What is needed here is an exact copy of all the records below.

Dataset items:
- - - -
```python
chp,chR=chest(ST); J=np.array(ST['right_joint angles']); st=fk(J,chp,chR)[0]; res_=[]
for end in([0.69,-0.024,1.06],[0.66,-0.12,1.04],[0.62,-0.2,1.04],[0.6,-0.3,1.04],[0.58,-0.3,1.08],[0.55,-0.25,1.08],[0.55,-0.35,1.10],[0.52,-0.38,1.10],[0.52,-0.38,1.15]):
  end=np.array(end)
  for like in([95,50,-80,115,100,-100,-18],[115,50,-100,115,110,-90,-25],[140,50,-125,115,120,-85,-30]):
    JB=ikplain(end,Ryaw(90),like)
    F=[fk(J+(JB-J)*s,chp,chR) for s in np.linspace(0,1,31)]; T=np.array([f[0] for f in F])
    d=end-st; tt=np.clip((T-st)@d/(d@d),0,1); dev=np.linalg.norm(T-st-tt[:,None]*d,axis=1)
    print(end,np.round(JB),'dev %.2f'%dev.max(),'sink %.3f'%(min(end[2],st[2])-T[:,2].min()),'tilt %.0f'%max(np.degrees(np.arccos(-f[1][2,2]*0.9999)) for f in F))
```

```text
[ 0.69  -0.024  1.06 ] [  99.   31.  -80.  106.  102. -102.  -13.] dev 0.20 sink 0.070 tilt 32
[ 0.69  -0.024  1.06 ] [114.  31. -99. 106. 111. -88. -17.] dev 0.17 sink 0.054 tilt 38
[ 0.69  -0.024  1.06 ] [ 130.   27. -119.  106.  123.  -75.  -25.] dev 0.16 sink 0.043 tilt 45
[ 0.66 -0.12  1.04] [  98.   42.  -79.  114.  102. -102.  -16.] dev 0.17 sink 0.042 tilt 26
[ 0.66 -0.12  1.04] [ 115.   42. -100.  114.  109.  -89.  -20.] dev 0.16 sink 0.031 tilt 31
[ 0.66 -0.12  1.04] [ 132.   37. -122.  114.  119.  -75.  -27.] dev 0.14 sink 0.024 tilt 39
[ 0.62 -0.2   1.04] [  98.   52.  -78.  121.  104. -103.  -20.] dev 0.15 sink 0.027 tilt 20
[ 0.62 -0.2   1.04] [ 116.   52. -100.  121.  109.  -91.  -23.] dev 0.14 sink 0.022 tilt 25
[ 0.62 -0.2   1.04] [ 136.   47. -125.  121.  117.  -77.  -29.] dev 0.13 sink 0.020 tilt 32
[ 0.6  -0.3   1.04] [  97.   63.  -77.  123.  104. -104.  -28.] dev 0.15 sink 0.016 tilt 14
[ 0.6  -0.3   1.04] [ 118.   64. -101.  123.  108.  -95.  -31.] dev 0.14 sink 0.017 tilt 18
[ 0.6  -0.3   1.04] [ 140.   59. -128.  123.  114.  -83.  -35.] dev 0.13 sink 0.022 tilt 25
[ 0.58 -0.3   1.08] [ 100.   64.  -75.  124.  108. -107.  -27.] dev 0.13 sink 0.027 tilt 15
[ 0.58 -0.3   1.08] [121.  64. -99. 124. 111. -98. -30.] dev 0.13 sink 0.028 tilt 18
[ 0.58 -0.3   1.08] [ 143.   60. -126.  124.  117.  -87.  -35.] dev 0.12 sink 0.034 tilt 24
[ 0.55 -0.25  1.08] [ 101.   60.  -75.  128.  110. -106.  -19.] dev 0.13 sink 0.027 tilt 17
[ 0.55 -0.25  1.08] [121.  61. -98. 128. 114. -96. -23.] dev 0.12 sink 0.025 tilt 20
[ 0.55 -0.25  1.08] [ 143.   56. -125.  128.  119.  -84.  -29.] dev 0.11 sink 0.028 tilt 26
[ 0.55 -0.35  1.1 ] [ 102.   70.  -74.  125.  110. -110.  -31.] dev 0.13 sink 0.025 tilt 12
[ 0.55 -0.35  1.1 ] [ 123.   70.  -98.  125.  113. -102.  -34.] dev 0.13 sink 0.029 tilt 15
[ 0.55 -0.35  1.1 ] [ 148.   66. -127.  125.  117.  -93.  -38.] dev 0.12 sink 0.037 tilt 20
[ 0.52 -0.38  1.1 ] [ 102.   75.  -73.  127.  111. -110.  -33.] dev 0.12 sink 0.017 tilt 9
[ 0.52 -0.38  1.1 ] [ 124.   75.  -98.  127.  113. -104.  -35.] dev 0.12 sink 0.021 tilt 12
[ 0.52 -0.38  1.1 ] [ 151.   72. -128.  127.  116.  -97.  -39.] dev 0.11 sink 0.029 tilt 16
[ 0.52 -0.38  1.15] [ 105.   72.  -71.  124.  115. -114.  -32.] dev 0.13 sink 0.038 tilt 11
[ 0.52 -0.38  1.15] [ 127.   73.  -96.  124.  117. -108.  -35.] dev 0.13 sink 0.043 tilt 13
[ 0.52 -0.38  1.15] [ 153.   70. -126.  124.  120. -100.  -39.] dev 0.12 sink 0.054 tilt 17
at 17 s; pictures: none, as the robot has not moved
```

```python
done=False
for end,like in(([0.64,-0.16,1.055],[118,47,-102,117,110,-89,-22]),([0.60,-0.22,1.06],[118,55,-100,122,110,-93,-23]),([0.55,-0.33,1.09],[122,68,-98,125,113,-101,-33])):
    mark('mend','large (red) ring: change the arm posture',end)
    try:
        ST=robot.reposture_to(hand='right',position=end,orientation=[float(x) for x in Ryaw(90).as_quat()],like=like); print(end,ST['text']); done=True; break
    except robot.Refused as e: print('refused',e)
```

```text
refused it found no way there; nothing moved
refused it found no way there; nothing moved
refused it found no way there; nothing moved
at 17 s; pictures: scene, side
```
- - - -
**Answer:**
```python
chp,chR=chest(ST); J=np.array(ST['right_joint angles']); st=fk(J,chp,chR)[0]; res_=[]
for end in([0.69,-0.024,1.06],[0.66,-0.12,1.04],[0.62,-0.2,1.04],[0.6,-0.3,1.04],[0.58,-0.3,1.08],[0.55,-0.25,1.08],[0.55,-0.35,1.10],[0.52,-0.38,1.10],[0.52,-0.38,1.15]):
  end=np.array(end)
  for like in([95,50,-80,115,100,-100,-18],[115,50,-100,115,110,-90,-25],[140,50,-125,115,120,-85,-30]):
    JB=ikplain(end,Ryaw(90),like)
    F=[fk(J+(JB-J)*s,chp,chR) for s in np.linspace(0,1,31)]; T=np.array([f[0] for f in F])
    d=end-st; tt=np.clip((T-st)@d/(d@d),0,1); dev=np.linalg.norm(T-st-tt[:,None]*d,axis=1)
    print(end,np.round(JB),'dev %.2f'%dev.max(),'sink %.3f'%(min(end[2],st[2])-T[:,2].min()),'tilt %.0f'%max(np.degrees(np.arccos(-f[1][2,2]*0.9999)) for f in F))
```

```text
[ 0.69  -0.024  1.06 ] [  99.   31.  -80.  106.  102. -102.  -13.] dev 0.20 sink 0.070 tilt 32
[ 0.69  -0.024  1.06 ] [114.  31. -99. 106. 111. -88. -17.] dev 0.17 sink 0.054 tilt 38
[ 0.69  -0.024  1.06 ] [ 130.   27. -119.  106.  123.  -75.  -25.] dev 0.16 sink 0.043 tilt 45
[ 0.66 -0.12  1.04] [  98.   42.  -79.  114.  102. -102.  -16.] dev 0.17 sink 0.042 tilt 26
[ 0.66 -0.12  1.04] [ 115.   42. -100.  114.  109.  -89.  -20.] dev 0.16 sink 0.031 tilt 31
[ 0.66 -0.12  1.04] [ 132.   37. -122.  114.  119.  -75.  -27.] dev 0.14 sink 0.024 tilt 39
[ 0.62 -0.2   1.04] [  98.   52.  -78.  121.  104. -103.  -20.] dev 0.15 sink 0.027 tilt 20
[ 0.62 -0.2   1.04] [ 116.   52. -100.  121.  109.  -91.  -23.] dev 0.14 sink 0.022 tilt 25
[ 0.62 -0.2   1.04] [ 136.   47. -125.  121.  117.  -77.  -29.] dev 0.13 sink 0.020 tilt 32
[ 0.6  -0.3   1.04] [  97.   63.  -77.  123.  104. -104.  -28.] dev 0.15 sink 0.016 tilt 14
[ 0.6  -0.3   1.04] [ 118.   64. -101.  123.  108.  -95.  -31.] dev 0.14 sink 0.017 tilt 18
[ 0.6  -0.3   1.04] [ 140.   59. -128.  123.  114.  -83.  -35.] dev 0.13 sink 0.022 tilt 25
[ 0.58 -0.3   1.08] [ 100.   64.  -75.  124.  108. -107.  -27.] dev 0.13 sink 0.027 tilt 15
[ 0.58 -0.3   1.08] [121.  64. -99. 124. 111. -98. -30.] dev 0.13 sink 0.028 tilt 18
[ 0.58 -0.3   1.08] [ 143.   60. -126.  124.  117.  -87.  -35.] dev 0.12 sink 0.034 tilt 24
[ 0.55 -0.25  1.08] [ 101.   60.  -75.  128.  110. -106.  -19.] dev 0.13 sink 0.027 tilt 17
[ 0.55 -0.25  1.08] [121.  61. -98. 128. 114. -96. -23.] dev 0.12 sink 0.025 tilt 20
[ 0.55 -0.25  1.08] [ 143.   56. -125.  128.  119.  -84.  -29.] dev 0.11 sink 0.028 tilt 26
[ 0.55 -0.35  1.1 ] [ 102.   70.  -74.  125.  110. -110.  -31.] dev 0.13 sink 0.025 tilt 12
[ 0.55 -0.35  1.1 ] [ 123.   70.  -98.  125.  113. -102.  -34.] dev 0.13 sink 0.029 tilt 15
[ 0.55 -0.35  1.1 ] [ 148.   66. -127.  125.  117.  -93.  -38.] dev 0.12 sink 0.037 tilt 20
[ 0.52 -0.38  1.1 ] [ 102.   75.  -73.  127.  111. -110.  -33.] dev 0.12 sink 0.017 tilt 9
[ 0.52 -0.38  1.1 ] [ 124.   75.  -98.  127.  113. -104.  -35.] dev 0.12 sink 0.021 tilt 12
[ 0.52 -0.38  1.1 ] [ 151.   72. -128.  127.  116.  -97.  -39.] dev 0.11 sink 0.029 tilt 16
[ 0.52 -0.38  1.15] [ 105.   72.  -71.  124.  115. -114.  -32.] dev 0.13 sink 0.038 tilt 11
[ 0.52 -0.38  1.15] [ 127.   73.  -96.  124.  117. -108.  -35.] dev 0.13 sink 0.043 tilt 13
[ 0.52 -0.38  1.15] [ 153.   70. -126.  124.  120. -100.  -39.] dev 0.12 sink 0.054 tilt 17
at 17 s; pictures: none, as the robot has not moved
```

```python
done=False
for end,like in(([0.64,-0.16,1.055],[118,47,-102,117,110,-89,-22]),([0.60,-0.22,1.06],[118,55,-100,122,110,-93,-23]),([0.55,-0.33,1.09],[122,68,-98,125,113,-101,-33])):
    mark('mend','large (red) ring: change the arm posture',end)
    try:
        ST=robot.reposture_to(hand='right',position=end,orientation=[float(x) for x in Ryaw(90).as_quat()],like=like); print(end,ST['text']); done=True; break
    except robot.Refused as e: print('refused',e)
```

```text
refused it found no way there; nothing moved
refused it found no way there; nothing moved
refused it found no way there; nothing moved
at 17 s; pictures: scene, side
```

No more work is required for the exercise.